Partant de la constatation de cette lacune liée à la constitution humaine, des recherches de plus en plus poussées tentent de substituer, pour le diagnostic et le traitement, l'ordinateur au médecin.

Les plus récentes ont abouti, dans le domaine du diagnostic, à la construction par la Tōkyō Shibaura Electric Company, d'un analyseur phonocardiographe automatique. Sans équivalent actuel dans le monde, cet ordinateur est capable de dépister précocement n'importe quel trouble cardiaque. Ses inventeurs le tiennent pour aussi compétent qu'un cardiologue et le ministère de la Santé publique japonais n'a pas hésité à en mettre plusieurs exemplaires en service dans les groupes scolaires.

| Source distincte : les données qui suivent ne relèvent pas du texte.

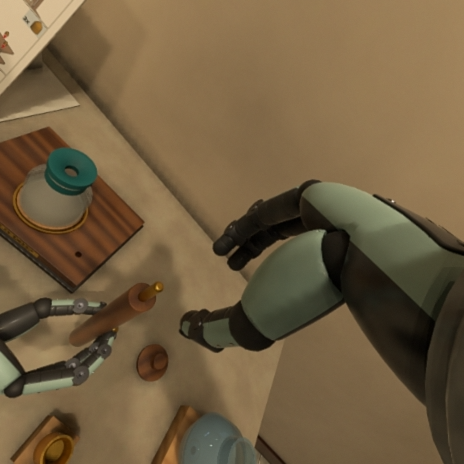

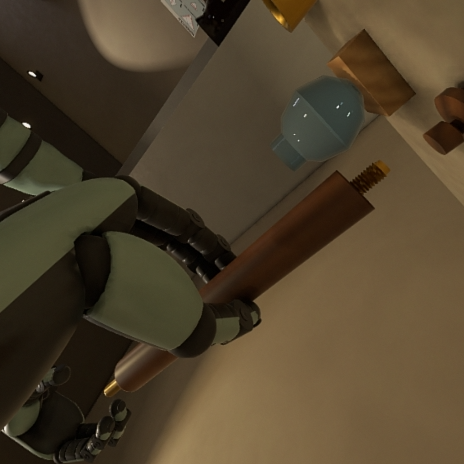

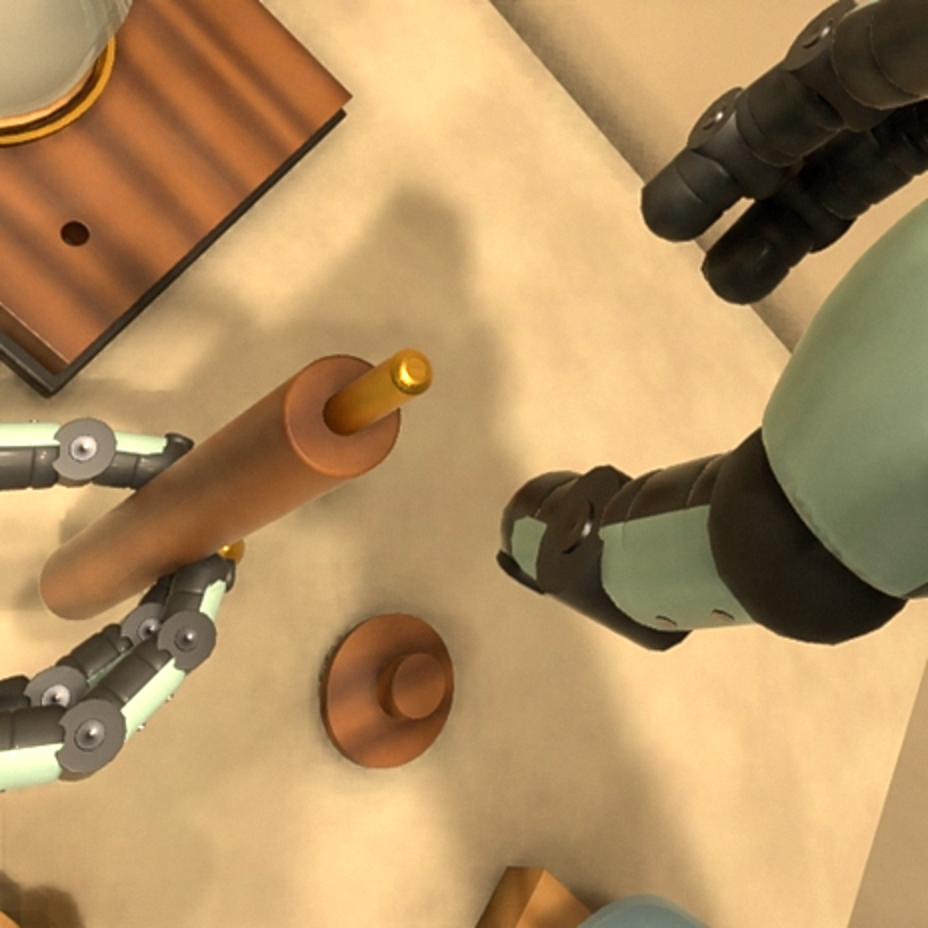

Lorsque ces microphones sont placés sur les quatre foyers classiquement auscultés (mitral, aortique, pulmonaire, tricuspidien), l'analyseur précise automatiquement et immédiatement la nature des perturbations qui compromettent le bon fonctionnement du cœur du sujet. Les microphones sont conçus de manière à prendre toutes les positions d'auscultation que le cardiologue choisit habituellement pour poser son stéthoscope. Ainsi, il est à même de fournir toutes les caractéristiques des différentes sortes de souffles anormaux, une appréciation des pulsations, et d'indiquer si le sujet examiné doit être soumis à un examen plus détaillé. Son utilisation en milieu scolaire japonais a déjà permis de détecter des malformations congénitales de la paroi interven-triculaire et des troubles artériels antérieurement méconnus.

Langage trop pauvre

Ce pas en avant dans le domaine du diagnostic électronique n'a été possible que parce que l'utilisation de l'appareil reste limitée à un domaine très restreint de la médecine. Mais, sur un plan plus vaste, si l'on peut très bien concevoir un ordinateur destiné à compléter l'information du médecin, la machine à diagnostic n'est pas actuellement réalisable. Trop nombreuses sont les difficultés que présente l'établissement du programme destiné à assurer son fonctionnement, la plupart des maladies ayant des définitions complexes, voire ambiguës, qui ne peuvent être adaptées au langage de l'ordinateur. Et c'est pour cela que le Dr Pierre Theil, se faisant l'écho des griefs des médecins généralistes, a pu, dans la Médecine praticienne, répondre par l'affirmative à la question : « Faut-il plastiquer les ordinateurs ? » Il en va différemment lorsque le diagnostic précis repose sur l'interprétation de courbes complexes et de paramètres multiples. Ainsi le Dr J. A. Fondarai, du laboratoire de physique de la faculté de médecine de Marseille, a mis au point l'utilisation, en routine, d'un petit ordinateur EMD 8-48, pour l'étude des troubles du vestibule de l'oreille, qui ramène la durée totale de l'examen de 3 heures à 7 minutes par malade.

1 donneur contre 60

Par contre, pour certains traitements, l'ordinateur peut être un instrument précieux. Adapté à la radiothérapie, le même EMD 8-48 établit, à la demande, des plans de traitement en fonction de la situation de la tumeur à irradier, du débit des radiations, avec une rapidité et une précision impossibles à obtenir avec un cerveau humain. Ainsi, pour la cobalthérapie, le temps de calcul est de 1 mn 40 s. Ces faits ont été rapportés en décembre 1967, au symposium Mathematica 67, devant 300 grands patrons et chercheurs attirés par l'informatique.